Il faut généralement 13 minutes à sa mère pour poser son verre, sourire, et poser la question.
La question varie de ton et de formulation.
Mais au fond, c’est toujours la même.
- Alors, ma chérie, quand est-ce que tu nous ramènes un garçon ? Ou une fille, hein !
Cet ajout est relativement récent. Plus les années passent, et plus les sourires de sa mère prennent ce pli forcé des lèvres.
Son père ne dit rien. Son père ne dit jamais rien.
Mme Robbins hausse un sourcil, avec un air encourageant, avec un air d’attente. Elle pense probablement qu’elle dit toutes les bonnes choses, qu’elle fait toutes les bonnes choses.
Avant, Demelza souriait, répondait hâtivement, sortait de table.
Il a fallu dix-neuf ans à Demelza pour répondre à cette question, une phrase sèche, mais qui a ravi sa mère, parce que c’était mieux que rien.
- Une fille, maman.
Et puis elle a débarrassé, en faisant semblant de ne pas remarquer comme ses mains tremblaient.
Ensuite, la question s’est ajustée.
Sa mère traque les confidences.
Demelza se réfugie dans des silences embarrassés.
Elle n’amène jamais d’amies à la maison. Sa mère leur sourit toujours un peu trop fort.
Régulièrement, sa mère lui prend les mains, l’attire à part.
Alors ?
C’est comme si le reste ne comptait pas. Sa carrière au Ministère, ses prochaines vacances, tout s’efface.
Ne reste que cet objectif-là.
- Tu peux tout me dire, lui murmure-t-elle, toujours avec ce foutu sourire.
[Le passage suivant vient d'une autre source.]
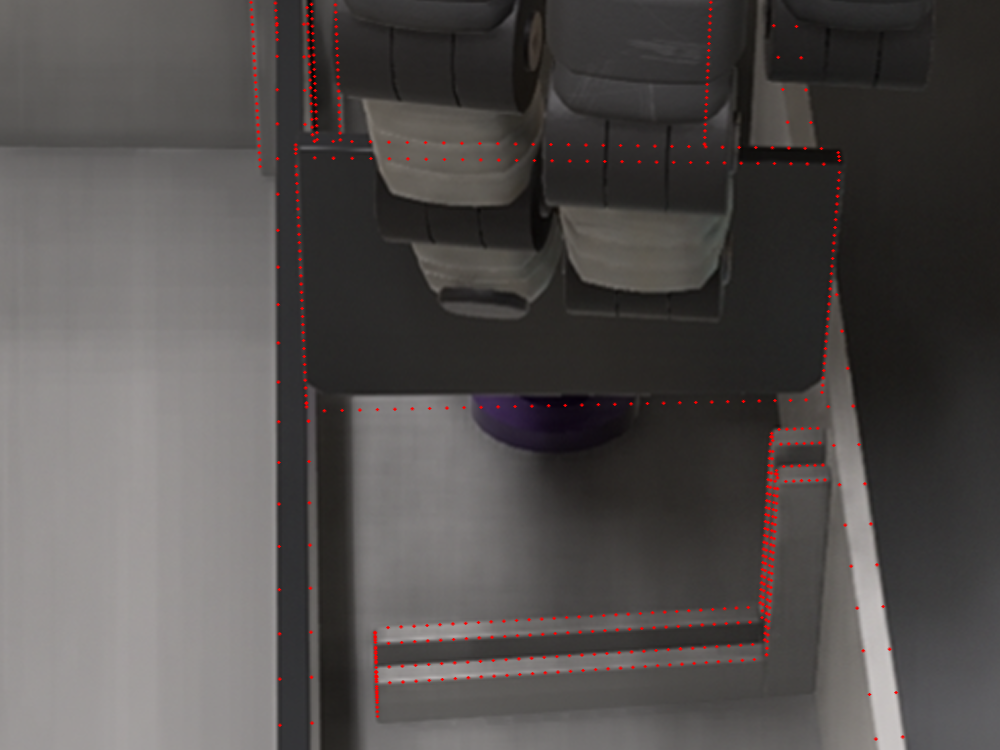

Elle sait que ce n’est pas vrai.
Sa mère n’aimera pas la vérité.
D’ailleurs, ces vérités-là se taisent.
Elles n’amènent que des sourires gênants et des remarques déplacées.
- C’est juste que tu n’as pas rencontré la bonne personne.
- Moi, je changerai ça !
- On ne peut pas savoir sans essayer !
Demelza ne veut pas essayer. Elle est sûre qu’elle ne voudra jamais.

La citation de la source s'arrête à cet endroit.